THIS FAT OLD LADY HAS A DENTAL ADVENTURE

dentistI hate going to the dentist; just like pretty much everyone else.

I have, however, found and trained up a very good dentist here in San Jose. We have a deal – he doesn’t hurt me, I don’t hurt him.

Seriously.

Once he hit a nerve and my hand went out (I swear it was involuntary) and smacked him right in the face. Another time, he told me to bite down and then failed to get his finger out of my mouth. That one was clearly not my fault. So, I believe both my dentist and I anticipate my dental appointments with a bit of dread.

So I was cleaning out the refrigerator and I found some Mary Jane candy. If you are not familiar with Mary Janes, head to your local Dollar Tree and get some – they are like Bit O’ Honey only peanut butter. Delicious. Also very, very sticky and chewy.

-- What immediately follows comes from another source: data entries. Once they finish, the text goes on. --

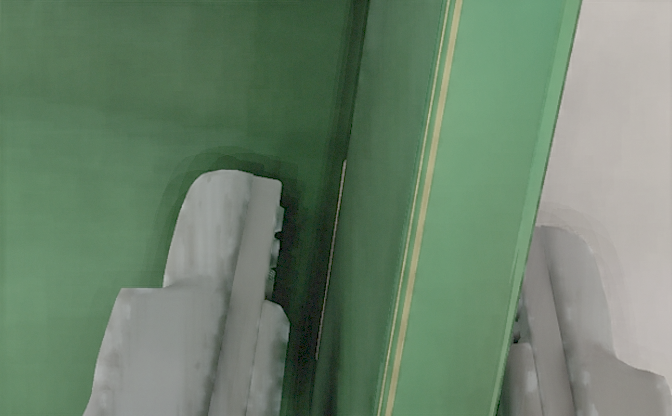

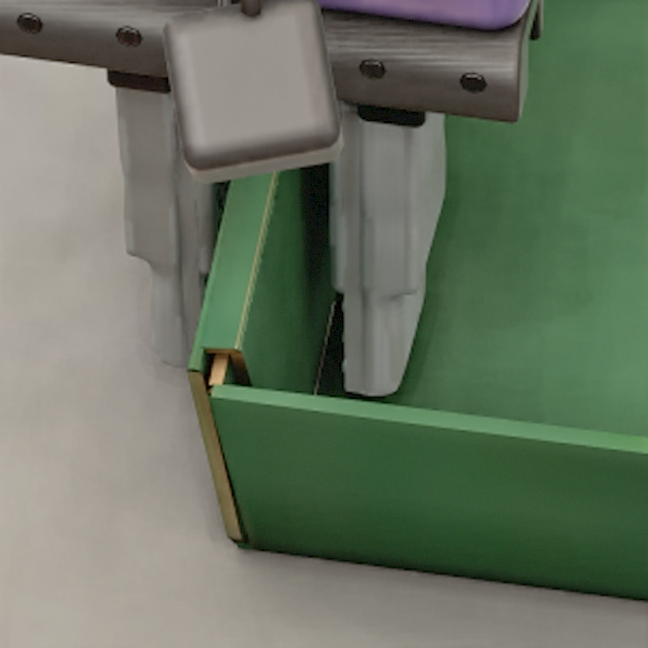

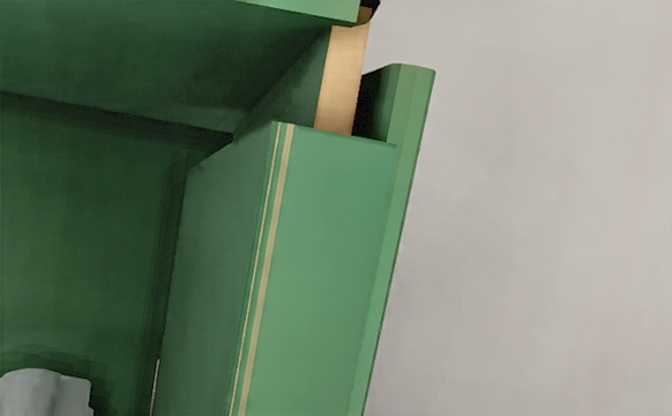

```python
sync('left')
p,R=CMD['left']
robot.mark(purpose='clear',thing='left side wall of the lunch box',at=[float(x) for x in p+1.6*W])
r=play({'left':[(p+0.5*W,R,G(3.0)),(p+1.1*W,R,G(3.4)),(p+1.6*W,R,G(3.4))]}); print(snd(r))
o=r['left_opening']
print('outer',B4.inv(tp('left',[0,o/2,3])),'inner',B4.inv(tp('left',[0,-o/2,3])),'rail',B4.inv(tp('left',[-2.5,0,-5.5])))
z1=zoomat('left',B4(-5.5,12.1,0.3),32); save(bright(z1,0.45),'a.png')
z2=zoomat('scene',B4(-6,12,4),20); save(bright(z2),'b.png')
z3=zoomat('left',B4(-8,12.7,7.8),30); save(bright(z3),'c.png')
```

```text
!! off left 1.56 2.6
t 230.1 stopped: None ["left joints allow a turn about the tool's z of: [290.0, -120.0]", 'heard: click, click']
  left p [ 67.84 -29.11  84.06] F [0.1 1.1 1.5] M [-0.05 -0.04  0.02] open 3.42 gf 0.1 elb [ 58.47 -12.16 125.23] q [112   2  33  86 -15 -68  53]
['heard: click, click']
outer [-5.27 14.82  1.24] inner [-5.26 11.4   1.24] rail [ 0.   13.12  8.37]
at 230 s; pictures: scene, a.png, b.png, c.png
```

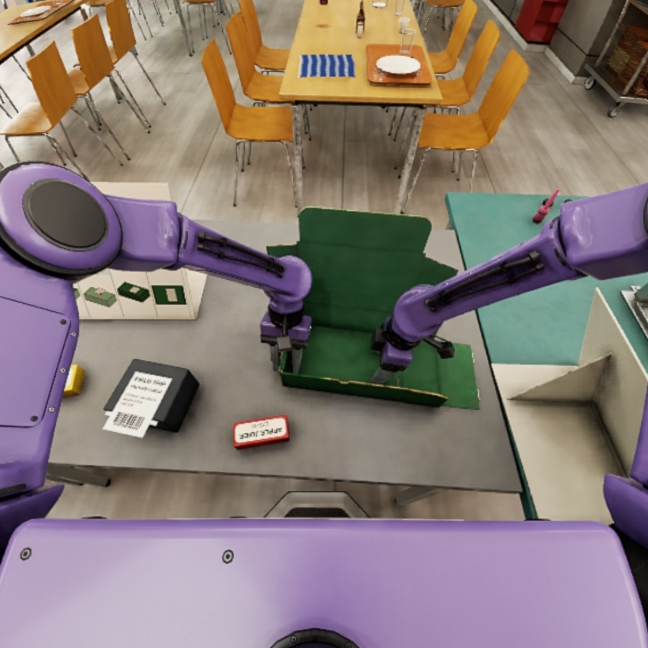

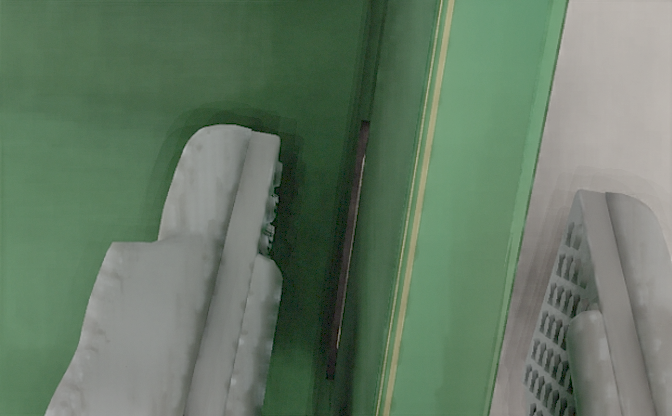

I’m chewing away on my Mary Jane when all of a sudden I feel something crunchy in it that does not appear to be peanut butter related.

Fuck.

Yup, it’s a piece of tooth-ish material.

Fuck.

I had no pain, but I could see on my bottom left molar a dark spot and I could feel a roughness on the same area.

I repeat, fuck.

Usually, given there was no pain, I would choose to ignore the problem until it really became a problem. But years of dental issues have taught me that this is a really bad idea. (I once went on stage as Mother Abbess in Sound of Mucus with half my face swollen up from an abscess – I requested a program note that Mom Abbess had gotten punched by a Nazi.)

So, like a responsible adult (my cover for my secret identity) the next morning, I called the dentist. They had me come in that evening for a look-see.

Turns out a piece of porcelain from one of my (many) bridges had broken off revealing the metal underneath. They checked to make sure the tooth underneath was not exposed (it wasn’t), and they checked to see that the bridge itself was still firmly in place (it was). Then I was given two choices: (1) have the 4-tooth bridge totally replaced (because it is almost impossible to get anything to bond with the underlying metal); or (2) do nothing.

Can you guess which one I chose?

It’s way in the back of my mouth, so I could give a shit what it looks like. I just wanted to be sure nothing would get through to the actual tooth, and I’m good on that count.

So, I went to the dentist and got good news! Who’d have thought?